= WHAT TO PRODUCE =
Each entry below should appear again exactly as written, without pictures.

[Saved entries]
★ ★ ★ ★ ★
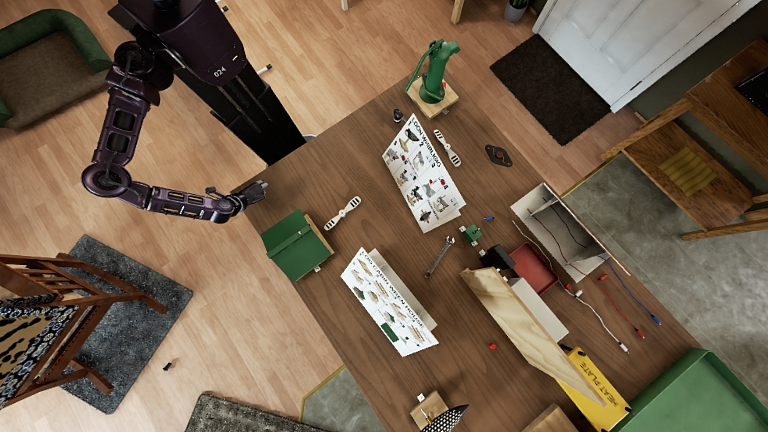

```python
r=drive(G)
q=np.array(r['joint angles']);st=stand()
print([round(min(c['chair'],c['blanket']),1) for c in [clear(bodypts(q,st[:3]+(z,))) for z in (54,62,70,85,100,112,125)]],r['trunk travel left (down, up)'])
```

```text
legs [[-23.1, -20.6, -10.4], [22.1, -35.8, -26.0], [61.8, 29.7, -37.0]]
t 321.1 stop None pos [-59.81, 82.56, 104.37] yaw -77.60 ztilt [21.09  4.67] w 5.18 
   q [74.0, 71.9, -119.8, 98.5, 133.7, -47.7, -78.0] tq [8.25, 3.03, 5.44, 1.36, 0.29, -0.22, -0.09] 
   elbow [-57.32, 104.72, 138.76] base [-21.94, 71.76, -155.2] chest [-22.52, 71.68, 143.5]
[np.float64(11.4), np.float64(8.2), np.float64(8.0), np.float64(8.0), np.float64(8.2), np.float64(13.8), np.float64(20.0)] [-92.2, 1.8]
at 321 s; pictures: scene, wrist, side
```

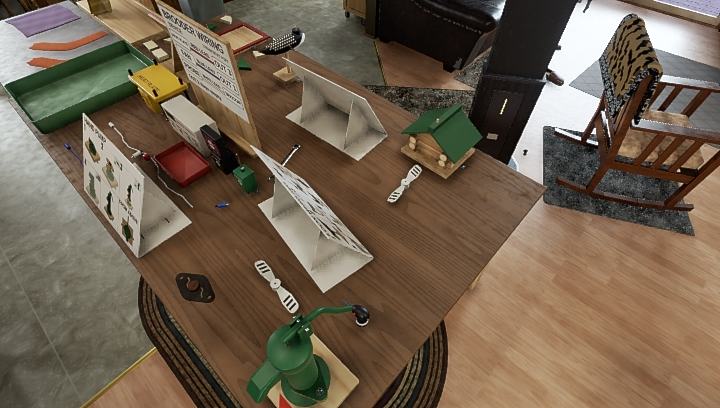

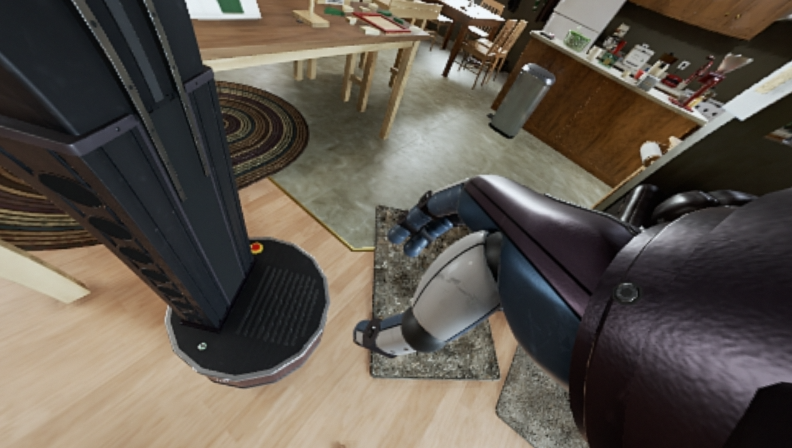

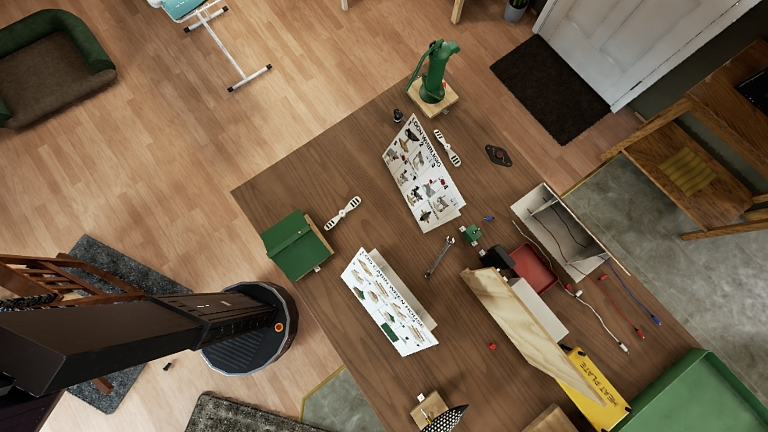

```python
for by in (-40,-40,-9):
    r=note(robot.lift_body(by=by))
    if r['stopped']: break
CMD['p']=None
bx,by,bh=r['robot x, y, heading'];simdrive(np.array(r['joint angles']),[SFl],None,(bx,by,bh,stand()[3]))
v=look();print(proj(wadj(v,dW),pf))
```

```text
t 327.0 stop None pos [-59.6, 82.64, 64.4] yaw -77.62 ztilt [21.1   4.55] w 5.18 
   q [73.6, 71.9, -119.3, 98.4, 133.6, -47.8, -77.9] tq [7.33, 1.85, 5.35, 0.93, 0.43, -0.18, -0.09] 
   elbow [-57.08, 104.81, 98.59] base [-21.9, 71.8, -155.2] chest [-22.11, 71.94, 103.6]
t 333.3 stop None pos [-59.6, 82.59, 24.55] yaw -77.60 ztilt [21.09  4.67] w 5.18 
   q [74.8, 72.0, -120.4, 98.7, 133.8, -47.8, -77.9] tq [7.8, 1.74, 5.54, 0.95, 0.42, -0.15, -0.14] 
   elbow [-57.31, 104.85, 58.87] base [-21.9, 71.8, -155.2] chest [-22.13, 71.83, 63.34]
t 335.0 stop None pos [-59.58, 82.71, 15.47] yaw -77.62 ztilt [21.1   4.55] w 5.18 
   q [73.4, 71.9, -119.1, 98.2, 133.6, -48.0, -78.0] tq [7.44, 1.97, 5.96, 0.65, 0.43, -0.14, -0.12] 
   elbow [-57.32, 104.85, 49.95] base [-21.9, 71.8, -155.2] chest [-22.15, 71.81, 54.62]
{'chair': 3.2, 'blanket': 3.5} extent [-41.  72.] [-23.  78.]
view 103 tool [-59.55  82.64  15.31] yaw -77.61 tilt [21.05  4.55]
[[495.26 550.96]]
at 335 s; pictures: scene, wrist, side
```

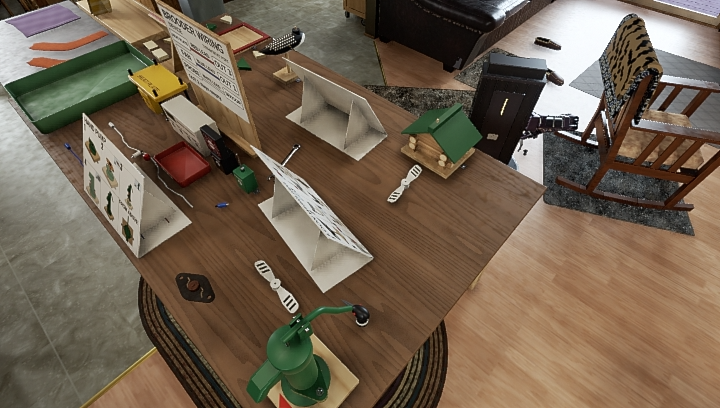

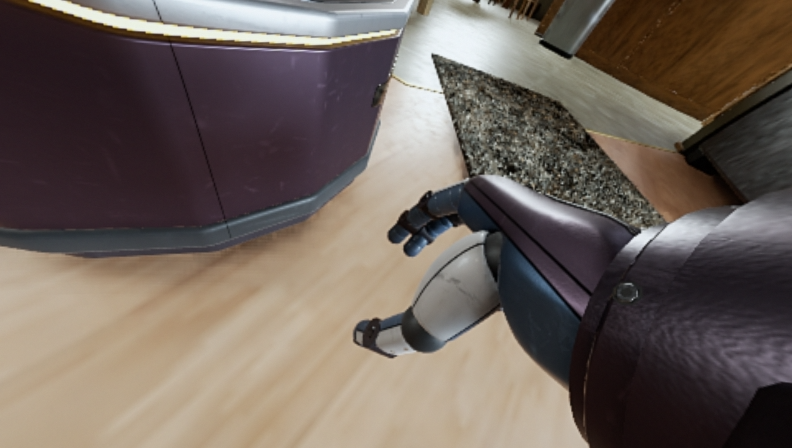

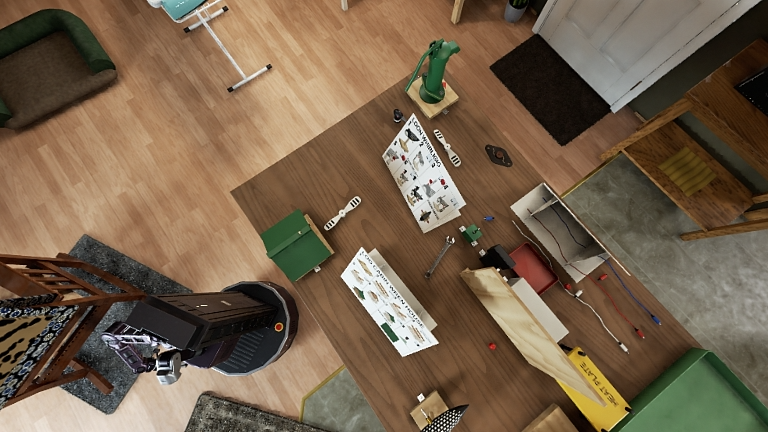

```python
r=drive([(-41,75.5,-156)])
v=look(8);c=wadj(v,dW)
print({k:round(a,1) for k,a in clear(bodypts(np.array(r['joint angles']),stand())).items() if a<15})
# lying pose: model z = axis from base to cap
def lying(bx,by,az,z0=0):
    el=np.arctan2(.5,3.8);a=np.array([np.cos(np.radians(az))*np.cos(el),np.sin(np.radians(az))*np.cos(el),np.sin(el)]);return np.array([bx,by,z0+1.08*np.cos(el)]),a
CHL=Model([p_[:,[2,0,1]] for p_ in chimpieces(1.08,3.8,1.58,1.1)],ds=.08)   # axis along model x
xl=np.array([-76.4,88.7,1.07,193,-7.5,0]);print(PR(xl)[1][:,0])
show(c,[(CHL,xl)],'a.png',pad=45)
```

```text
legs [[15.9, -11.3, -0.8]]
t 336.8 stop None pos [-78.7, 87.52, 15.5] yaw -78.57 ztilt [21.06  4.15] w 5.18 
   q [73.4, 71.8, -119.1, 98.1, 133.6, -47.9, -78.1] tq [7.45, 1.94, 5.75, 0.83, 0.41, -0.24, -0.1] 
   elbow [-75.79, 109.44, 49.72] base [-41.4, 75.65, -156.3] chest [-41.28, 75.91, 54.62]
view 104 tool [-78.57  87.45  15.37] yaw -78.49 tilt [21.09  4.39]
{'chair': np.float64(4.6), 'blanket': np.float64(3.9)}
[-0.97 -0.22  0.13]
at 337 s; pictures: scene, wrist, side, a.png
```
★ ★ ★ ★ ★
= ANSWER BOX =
```python
r=drive(G)
q=np.array(r['joint angles']);st=stand()
print([round(min(c['chair'],c['blanket']),1) for c in [clear(bodypts(q,st[:3]+(z,))) for z in (54,62,70,85,100,112,125)]],r['trunk travel left (down, up)'])
```

```text
legs [[-23.1, -20.6, -10.4], [22.1, -35.8, -26.0], [61.8, 29.7, -37.0]]
t 321.1 stop None pos [-59.81, 82.56, 104.37] yaw -77.60 ztilt [21.09  4.67] w 5.18 
   q [74.0, 71.9, -119.8, 98.5, 133.7, -47.7, -78.0] tq [8.25, 3.03, 5.44, 1.36, 0.29, -0.22, -0.09] 
   elbow [-57.32, 104.72, 138.76] base [-21.94, 71.76, -155.2] chest [-22.52, 71.68, 143.5]
[np.float64(11.4), np.float64(8.2), np.float64(8.0), np.float64(8.0), np.float64(8.2), np.float64(13.8), np.float64(20.0)] [-92.2, 1.8]
at 321 s; pictures: scene, wrist, side
```




```python
for by in (-40,-40,-9):
    r=note(robot.lift_body(by=by))
    if r['stopped']: break
CMD['p']=None
bx,by,bh=r['robot x, y, heading'];simdrive(np.array(r['joint angles']),[SFl],None,(bx,by,bh,stand()[3]))
v=look();print(proj(wadj(v,dW),pf))
```

```text
t 327.0 stop None pos [-59.6, 82.64, 64.4] yaw -77.62 ztilt [21.1   4.55] w 5.18 
   q [73.6, 71.9, -119.3, 98.4, 133.6, -47.8, -77.9] tq [7.33, 1.85, 5.35, 0.93, 0.43, -0.18, -0.09] 
   elbow [-57.08, 104.81, 98.59] base [-21.9, 71.8, -155.2] chest [-22.11, 71.94, 103.6]
t 333.3 stop None pos [-59.6, 82.59, 24.55] yaw -77.60 ztilt [21.09  4.67] w 5.18 
   q [74.8, 72.0, -120.4, 98.7, 133.8, -47.8, -77.9] tq [7.8, 1.74, 5.54, 0.95, 0.42, -0.15, -0.14] 
   elbow [-57.31, 104.85, 58.87] base [-21.9, 71.8, -155.2] chest [-22.13, 71.83, 63.34]
t 335.0 stop None pos [-59.58, 82.71, 15.47] yaw -77.62 ztilt [21.1   4.55] w 5.18 
   q [73.4, 71.9, -119.1, 98.2, 133.6, -48.0, -78.0] tq [7.44, 1.97, 5.96, 0.65, 0.43, -0.14, -0.12] 
   elbow [-57.32, 104.85, 49.95] base [-21.9, 71.8, -155.2] chest [-22.15, 71.81, 54.62]
{'chair': 3.2, 'blanket': 3.5} extent [-41.  72.] [-23.  78.]
view 103 tool [-59.55  82.64  15.31] yaw -77.61 tilt [21.05  4.55]
[[495.26 550.96]]
at 335 s; pictures: scene, wrist, side
```




```python
r=drive([(-41,75.5,-156)])
v=look(8);c=wadj(v,dW)
print({k:round(a,1) for k,a in clear(bodypts(np.array(r['joint angles']),stand())).items() if a<15})
# lying pose: model z = axis from base to cap
def lying(bx,by,az,z0=0):
    el=np.arctan2(.5,3.8);a=np.array([np.cos(np.radians(az))*np.cos(el),np.sin(np.radians(az))*np.cos(el),np.sin(el)]);return np.array([bx,by,z0+1.08*np.cos(el)]),a
CHL=Model([p_[:,[2,0,1]] for p_ in chimpieces(1.08,3.8,1.58,1.1)],ds=.08)   # axis along model x
xl=np.array([-76.4,88.7,1.07,193,-7.5,0]);print(PR(xl)[1][:,0])
show(c,[(CHL,xl)],'a.png',pad=45)
```

```text
legs [[15.9, -11.3, -0.8]]
t 336.8 stop None pos [-78.7, 87.52, 15.5] yaw -78.57 ztilt [21.06  4.15] w 5.18 
   q [73.4, 71.8, -119.1, 98.1, 133.6, -47.9, -78.1] tq [7.45, 1.94, 5.75, 0.83, 0.41, -0.24, -0.1] 
   elbow [-75.79, 109.44, 49.72] base [-41.4, 75.65, -156.3] chest [-41.28, 75.91, 54.62]
view 104 tool [-78.57  87.45  15.37] yaw -78.49 tilt [21.09  4.39]
{'chair': np.float64(4.6), 'blanket': np.float64(3.9)}
[-0.97 -0.22  0.13]
at 337 s; pictures: scene, wrist, side, a.png
```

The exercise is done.